We use the following lemma to carry out induction.

Lemma 2

Let \(\mu \) be an \(\varepsilon \)-stable matching. Consider any round-k, \(k\ge 1\), of the \(\varepsilon \)-EADAM. Suppose we already know that for each \(0\le l\le k-1\), \(\mu \) Pareto dominates \(\alpha _{l}\) implies that for all \(i\in UD_{l},\mu (i)=\alpha _{l}(i)\). Then \(\mu \) Pareto dominates \(\alpha _{k}\) implies that for all \(i\in UD_{k},\mu (i)=\alpha _{k}(i)\).

Proof

Suppose for some \(i\in UD_{k}\), \(\mu (i)P_{i}\alpha _{k}(i)\). Since \(\mu \) Pareto dominates \(\alpha _{k}\) under P, \(\mu \) also Pareto dominates \(\alpha _{l}\) for each \(0\le l\le k-1\) due to Lemma 1. By the assumption of the lemma, \(\mu (i)=\alpha _{l}(i)\), for each \(i\in UD_{l}\) and each \(0\le l\le k-1\). Therefore, \(\mu \) Pareto dominates \(\alpha _{k}\) implies that for students who remain after removal in round-k, \(\mu \) Pareto dominates \(DA(P^{k},\succ )\) under P. So either \(\mu \) also Pareto dominates \(DA(P^{k},\succ )\) under \(P^{k}\) or for some \(i^{\prime }\) who remains in round-k, \(\mu (i^{\prime })\) is removed from \(P_{i^{\prime }}^{k}\) before round-k. In the former case, we know that for all \(i\in UD_{k}\), \(\mu (i)=DA(P^{k},\succ )(i)=\alpha _{k}(i)\). This contradicts with the assumption that \(\mu (i)P_{i}\alpha _{k}(i)\) for some \(i\in UD_{k}\). In the latter case, \(\mu \) matches some student who remains after removal in round-k with a school removed in the earlier modifications of her preference. Again by definition of the algorithm, \(\mu \) is not \(\varepsilon \)-stable. We have a contradiction. \(\square \)

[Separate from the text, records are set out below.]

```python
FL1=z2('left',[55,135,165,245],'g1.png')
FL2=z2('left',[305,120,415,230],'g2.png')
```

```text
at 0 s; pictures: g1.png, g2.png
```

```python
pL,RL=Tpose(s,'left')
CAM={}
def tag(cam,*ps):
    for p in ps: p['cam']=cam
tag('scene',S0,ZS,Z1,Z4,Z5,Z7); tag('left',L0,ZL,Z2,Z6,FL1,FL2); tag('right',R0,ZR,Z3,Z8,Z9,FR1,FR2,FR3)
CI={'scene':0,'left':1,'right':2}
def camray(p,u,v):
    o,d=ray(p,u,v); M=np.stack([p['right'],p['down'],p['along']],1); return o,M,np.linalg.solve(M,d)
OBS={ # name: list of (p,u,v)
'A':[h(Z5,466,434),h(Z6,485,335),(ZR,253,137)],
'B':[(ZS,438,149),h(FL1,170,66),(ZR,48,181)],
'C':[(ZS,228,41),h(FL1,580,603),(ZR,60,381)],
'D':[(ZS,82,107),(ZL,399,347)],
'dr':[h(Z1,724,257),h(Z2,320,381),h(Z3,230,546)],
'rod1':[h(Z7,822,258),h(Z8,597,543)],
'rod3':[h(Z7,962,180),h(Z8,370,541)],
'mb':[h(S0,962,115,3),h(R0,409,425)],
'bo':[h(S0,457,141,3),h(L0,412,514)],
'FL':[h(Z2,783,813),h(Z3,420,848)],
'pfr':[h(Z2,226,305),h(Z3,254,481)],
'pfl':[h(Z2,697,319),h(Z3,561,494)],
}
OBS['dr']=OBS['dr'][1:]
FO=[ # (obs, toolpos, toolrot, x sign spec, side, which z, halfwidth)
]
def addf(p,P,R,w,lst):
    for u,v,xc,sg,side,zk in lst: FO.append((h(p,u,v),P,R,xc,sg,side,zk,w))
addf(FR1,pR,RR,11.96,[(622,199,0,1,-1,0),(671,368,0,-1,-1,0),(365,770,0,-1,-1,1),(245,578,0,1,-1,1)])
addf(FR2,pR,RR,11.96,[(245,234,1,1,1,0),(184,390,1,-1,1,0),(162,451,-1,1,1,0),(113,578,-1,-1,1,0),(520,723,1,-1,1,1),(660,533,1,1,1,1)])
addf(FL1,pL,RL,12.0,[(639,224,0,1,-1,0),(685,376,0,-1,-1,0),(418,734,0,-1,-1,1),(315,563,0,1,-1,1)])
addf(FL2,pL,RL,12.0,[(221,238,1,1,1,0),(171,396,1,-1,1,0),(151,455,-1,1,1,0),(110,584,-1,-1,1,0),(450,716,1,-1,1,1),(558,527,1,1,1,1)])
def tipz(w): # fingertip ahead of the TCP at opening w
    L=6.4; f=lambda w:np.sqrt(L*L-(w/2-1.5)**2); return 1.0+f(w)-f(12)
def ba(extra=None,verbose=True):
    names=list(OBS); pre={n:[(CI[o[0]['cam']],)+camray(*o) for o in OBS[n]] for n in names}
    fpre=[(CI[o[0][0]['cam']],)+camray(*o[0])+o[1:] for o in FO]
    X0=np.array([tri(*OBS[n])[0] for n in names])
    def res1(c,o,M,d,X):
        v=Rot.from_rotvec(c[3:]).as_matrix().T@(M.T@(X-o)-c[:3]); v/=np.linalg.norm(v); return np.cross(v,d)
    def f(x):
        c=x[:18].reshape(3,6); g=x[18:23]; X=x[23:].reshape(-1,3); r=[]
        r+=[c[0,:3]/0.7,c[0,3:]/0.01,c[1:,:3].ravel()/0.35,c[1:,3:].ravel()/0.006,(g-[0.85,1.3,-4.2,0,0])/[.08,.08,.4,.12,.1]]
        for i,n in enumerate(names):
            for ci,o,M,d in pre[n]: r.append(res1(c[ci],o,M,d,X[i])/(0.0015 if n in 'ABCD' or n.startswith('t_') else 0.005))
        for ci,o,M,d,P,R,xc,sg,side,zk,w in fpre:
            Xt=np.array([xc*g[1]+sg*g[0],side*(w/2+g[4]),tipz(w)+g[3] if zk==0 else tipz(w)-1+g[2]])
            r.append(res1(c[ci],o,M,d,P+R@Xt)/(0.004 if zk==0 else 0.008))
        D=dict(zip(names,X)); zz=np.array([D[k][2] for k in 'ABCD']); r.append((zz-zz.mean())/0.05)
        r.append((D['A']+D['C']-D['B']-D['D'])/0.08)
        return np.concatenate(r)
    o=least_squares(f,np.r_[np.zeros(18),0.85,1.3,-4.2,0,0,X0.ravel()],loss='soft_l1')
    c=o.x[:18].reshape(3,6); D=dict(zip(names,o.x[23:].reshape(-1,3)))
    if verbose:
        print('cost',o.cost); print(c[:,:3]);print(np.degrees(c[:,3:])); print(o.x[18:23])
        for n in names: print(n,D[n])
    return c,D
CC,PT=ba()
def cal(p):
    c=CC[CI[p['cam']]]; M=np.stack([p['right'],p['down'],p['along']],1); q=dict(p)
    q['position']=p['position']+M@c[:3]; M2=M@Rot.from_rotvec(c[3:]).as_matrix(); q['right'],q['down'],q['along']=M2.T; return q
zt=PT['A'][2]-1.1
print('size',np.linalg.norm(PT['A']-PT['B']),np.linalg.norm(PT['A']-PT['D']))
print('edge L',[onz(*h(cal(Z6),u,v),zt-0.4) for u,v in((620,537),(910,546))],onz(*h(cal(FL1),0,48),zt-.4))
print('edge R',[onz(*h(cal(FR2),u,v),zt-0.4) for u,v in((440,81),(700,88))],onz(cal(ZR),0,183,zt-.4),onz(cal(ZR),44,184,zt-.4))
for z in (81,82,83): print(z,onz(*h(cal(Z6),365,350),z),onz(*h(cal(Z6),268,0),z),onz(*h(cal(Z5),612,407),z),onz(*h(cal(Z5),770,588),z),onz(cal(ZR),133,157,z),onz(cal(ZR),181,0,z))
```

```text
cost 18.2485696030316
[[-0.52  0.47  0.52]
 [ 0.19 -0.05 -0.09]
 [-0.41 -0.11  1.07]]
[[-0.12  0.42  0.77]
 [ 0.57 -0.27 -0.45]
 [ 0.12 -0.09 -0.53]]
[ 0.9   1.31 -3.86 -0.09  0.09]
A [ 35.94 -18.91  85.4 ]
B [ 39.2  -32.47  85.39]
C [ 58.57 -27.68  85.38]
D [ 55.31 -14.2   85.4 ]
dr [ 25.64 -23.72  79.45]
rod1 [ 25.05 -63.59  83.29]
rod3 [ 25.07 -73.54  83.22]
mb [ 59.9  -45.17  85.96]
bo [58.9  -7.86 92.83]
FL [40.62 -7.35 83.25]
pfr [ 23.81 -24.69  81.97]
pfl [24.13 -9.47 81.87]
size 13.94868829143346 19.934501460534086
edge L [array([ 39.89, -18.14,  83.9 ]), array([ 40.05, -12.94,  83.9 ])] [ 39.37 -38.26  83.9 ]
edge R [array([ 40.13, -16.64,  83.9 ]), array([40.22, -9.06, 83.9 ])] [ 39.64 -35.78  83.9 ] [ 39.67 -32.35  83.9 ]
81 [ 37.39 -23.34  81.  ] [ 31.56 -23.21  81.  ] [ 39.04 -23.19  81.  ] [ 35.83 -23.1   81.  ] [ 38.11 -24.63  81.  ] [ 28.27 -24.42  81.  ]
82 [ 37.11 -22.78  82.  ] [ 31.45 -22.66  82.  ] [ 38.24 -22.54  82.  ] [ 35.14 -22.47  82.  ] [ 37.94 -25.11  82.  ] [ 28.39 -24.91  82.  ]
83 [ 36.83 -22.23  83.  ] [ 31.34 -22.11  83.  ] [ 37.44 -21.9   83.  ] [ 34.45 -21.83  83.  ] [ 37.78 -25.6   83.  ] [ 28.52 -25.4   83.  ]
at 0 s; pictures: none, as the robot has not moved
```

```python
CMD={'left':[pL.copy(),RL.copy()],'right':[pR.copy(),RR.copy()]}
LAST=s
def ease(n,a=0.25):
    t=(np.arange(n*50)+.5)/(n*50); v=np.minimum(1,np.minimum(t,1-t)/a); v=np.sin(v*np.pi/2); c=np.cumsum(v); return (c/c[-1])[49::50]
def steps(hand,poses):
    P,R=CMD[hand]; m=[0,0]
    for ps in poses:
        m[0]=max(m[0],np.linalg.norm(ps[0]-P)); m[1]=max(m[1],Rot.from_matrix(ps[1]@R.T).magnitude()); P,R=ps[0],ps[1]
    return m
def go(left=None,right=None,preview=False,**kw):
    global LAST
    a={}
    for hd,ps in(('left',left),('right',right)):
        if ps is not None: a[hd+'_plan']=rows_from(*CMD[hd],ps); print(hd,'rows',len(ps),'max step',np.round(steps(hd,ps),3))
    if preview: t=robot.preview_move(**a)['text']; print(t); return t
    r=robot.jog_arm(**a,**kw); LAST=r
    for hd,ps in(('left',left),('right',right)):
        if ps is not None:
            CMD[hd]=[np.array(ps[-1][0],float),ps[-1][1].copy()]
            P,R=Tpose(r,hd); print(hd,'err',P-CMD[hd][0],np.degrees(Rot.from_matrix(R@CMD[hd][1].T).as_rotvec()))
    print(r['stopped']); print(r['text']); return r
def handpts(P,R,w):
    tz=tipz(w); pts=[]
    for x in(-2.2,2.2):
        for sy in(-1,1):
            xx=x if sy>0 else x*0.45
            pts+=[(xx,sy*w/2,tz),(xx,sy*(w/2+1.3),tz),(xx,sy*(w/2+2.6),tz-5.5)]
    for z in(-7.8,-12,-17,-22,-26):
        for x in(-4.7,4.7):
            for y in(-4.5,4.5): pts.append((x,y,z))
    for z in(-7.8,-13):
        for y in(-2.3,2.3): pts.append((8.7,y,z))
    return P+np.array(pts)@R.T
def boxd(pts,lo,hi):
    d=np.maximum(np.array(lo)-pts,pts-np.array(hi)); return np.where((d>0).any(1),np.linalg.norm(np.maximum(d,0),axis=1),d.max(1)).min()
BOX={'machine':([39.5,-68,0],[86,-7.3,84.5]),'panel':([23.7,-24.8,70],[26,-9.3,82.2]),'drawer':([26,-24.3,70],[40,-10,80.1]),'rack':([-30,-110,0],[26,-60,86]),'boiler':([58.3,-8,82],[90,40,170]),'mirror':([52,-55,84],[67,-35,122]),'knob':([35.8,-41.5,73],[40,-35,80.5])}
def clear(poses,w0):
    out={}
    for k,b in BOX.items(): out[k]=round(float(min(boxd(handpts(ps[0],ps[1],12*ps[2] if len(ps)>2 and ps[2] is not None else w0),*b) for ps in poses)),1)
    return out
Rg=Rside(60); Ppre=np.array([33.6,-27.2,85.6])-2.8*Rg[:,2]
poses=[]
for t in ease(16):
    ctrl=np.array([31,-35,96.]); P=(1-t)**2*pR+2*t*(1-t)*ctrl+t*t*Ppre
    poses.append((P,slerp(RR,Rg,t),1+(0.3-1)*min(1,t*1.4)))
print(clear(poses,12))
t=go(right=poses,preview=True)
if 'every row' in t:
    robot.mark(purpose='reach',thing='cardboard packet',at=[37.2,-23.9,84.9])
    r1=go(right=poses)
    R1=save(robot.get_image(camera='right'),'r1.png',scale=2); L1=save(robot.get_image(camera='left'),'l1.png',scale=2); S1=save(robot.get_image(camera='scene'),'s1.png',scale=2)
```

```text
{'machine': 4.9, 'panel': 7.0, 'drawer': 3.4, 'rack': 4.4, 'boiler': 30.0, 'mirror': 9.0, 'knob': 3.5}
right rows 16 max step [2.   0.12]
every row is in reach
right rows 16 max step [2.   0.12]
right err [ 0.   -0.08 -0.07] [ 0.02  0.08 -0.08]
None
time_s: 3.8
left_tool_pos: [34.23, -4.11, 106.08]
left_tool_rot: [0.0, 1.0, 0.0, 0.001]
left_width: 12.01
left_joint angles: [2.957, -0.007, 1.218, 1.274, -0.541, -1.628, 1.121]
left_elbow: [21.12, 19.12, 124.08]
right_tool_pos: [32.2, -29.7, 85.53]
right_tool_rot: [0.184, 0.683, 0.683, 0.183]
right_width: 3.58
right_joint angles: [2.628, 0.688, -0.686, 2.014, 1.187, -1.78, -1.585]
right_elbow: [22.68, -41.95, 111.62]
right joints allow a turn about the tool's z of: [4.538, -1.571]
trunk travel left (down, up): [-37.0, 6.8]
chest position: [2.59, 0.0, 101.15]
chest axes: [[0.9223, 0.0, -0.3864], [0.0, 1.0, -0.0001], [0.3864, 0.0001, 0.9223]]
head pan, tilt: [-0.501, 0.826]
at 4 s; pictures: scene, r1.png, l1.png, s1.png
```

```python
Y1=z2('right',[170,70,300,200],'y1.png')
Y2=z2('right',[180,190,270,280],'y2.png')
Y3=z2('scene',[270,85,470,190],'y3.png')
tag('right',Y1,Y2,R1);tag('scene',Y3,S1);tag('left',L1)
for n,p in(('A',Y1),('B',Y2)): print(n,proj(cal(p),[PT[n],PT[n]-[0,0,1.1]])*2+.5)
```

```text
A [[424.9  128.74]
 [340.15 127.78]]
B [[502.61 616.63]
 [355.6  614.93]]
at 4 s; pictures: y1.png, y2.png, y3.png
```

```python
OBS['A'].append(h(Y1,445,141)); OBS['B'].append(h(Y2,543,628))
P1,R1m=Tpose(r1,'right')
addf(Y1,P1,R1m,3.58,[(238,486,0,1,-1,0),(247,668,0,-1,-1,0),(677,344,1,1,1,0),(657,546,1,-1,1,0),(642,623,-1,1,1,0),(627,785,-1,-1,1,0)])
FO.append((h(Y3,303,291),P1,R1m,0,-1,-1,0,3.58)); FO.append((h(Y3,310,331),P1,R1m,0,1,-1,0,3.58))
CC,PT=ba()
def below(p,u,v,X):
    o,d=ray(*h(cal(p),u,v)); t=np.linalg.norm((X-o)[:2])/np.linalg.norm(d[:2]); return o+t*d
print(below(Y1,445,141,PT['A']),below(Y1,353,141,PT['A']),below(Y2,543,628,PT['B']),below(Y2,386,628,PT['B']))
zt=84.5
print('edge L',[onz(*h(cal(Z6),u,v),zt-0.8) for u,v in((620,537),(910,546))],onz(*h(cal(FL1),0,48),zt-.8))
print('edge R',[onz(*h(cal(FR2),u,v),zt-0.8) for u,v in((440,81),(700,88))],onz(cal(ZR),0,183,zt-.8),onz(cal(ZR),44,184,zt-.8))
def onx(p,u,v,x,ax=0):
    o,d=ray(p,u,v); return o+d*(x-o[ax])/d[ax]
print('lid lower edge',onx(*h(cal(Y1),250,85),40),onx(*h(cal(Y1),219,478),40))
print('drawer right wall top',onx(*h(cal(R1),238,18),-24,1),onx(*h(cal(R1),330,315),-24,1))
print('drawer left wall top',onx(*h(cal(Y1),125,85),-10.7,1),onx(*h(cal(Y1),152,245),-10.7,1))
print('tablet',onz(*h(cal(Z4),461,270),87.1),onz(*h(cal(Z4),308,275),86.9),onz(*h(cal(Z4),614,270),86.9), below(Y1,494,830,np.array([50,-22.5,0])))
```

Since the case of \(k=1\) holds, by induction (due to lemma 2), for each \(k\ge 1\), if \(\mu \) Pareto dominates \(\alpha _{k}\) and is \(\varepsilon \)-stable (under the original preference profile P), then \(i\in UD_{k}\) implies \(\mu (i)=\alpha _{k}(i)\).

We now prove the theorem. Suppose there exists a matching \(\mu \) that Pareto dominates \(\alpha \) and is \(\varepsilon \)-stable. Let round-K be the last round of the \(\varepsilon \)-EADAM, which produces the eventual outcome \(\alpha =\alpha _{K}\). Since \(\mu \) Pareto dominates \(\alpha \), it Pareto dominates \(\alpha _{0},\ldots ,\alpha _{K}\). Since \(\mu \) is \(\varepsilon \)-stable, due to Lemma 2, for each \(0\le k\le K\), if \(i\in UD_{k}\), then \(\mu (i)=\alpha _{k}(i)\). That is, at matching \(\mu \), each student \(i\in I\) is matched with the seat she is removed together with. Therefore, \(\mu =\alpha \). We have a contradiction.